# Thin film interference

• fedecolo
In summary, a question was asked about finding the wavelengths of light transmitted and reflected when white light is incident on a thin film of water between two glass surfaces. The solution involves setting equations for constructive interference and assuming no light is absorbed by the material. It is important to note that there is always interference in both the transmitted and reflected waves, and standard textbooks provide examples of this.f

## Homework Statement

Between two pieces of glass (##n_1=1.70##), there is a thin film of water (##n_2=1.33## and width ##d=1 \mu m##). If there is normal-incidence of white light on the water surface, find:
(a) which wavelenghts can be seen in the light transmitted (answer: 667 nm,533 nm,444 nm, 381 nm)
(b) which wavelenghts can be seen in the light reflected (answer: 593 nm,484 nm, 410 nm, (355 nm) )

## The Attempt at a Solution

(a) I don't know how to deal with light transmitted
(b) I set the ##2d= \left(m-\frac{1}{2} \right) \cdot \frac{\lambda}{n_2}## to find the lambdas for ##m=1,2...## but I obtain only ##\lambda_{m=1}=355 nm## (below the light that can be seen).

Any help?

(a) I don't know how to deal with light transmitted
You can assume that none of the light is absorbed by the material. So, the total amount of incoming light energy must be conserved. As less light is reflected, more light must be transmitted. And vice versa.

(b) I set the ##2d= \left(m-\frac{1}{2} \right) \cdot \frac{\lambda}{n_2}## to find the lambdas for ##m=1,2...## but I obtain only ##\lambda_{m=1}=355 nm## (below the light that can be seen).
Your equation looks OK. But, in order to get a wavelength of 355 nm, I have to let m = 8. You will need to choose values of m that yield visible wavelengths.

You can assume that none of the light is absorbed by the material. So, the total amount of incoming light energy must be conserved. As less light is reflected, more light must be transmitted. And vice versa.

Thanks. But how can I set the equation for the constructive interference in the first case? There is no interference since the light is transmitted(?)

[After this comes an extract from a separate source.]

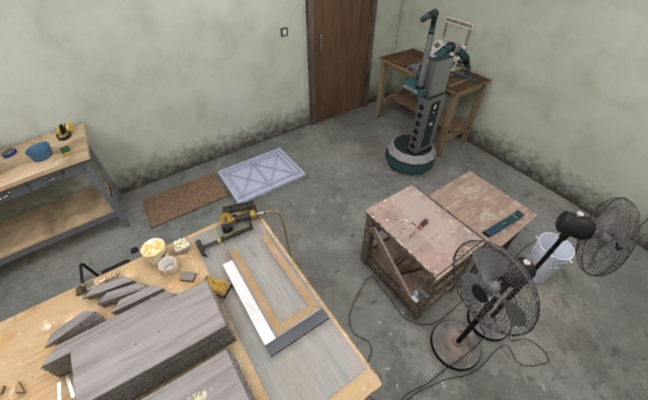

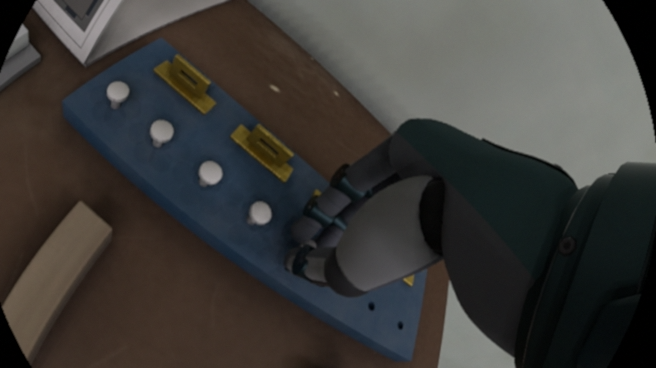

Thanks. But how can I set the equation for the constructive interference in the first case? There is no interference since the light is transmitted(?)
There is always interference (constructive, destructive, or something in between) in the transmitted waves and in the reflected waves. Standard textbooks show how you get two reflected rays that interfere. See if you can show how to get two transmitted waves that interfere. Hint: One of the transmitted rays has no reflections. The other transmitted wave has more than one reflection.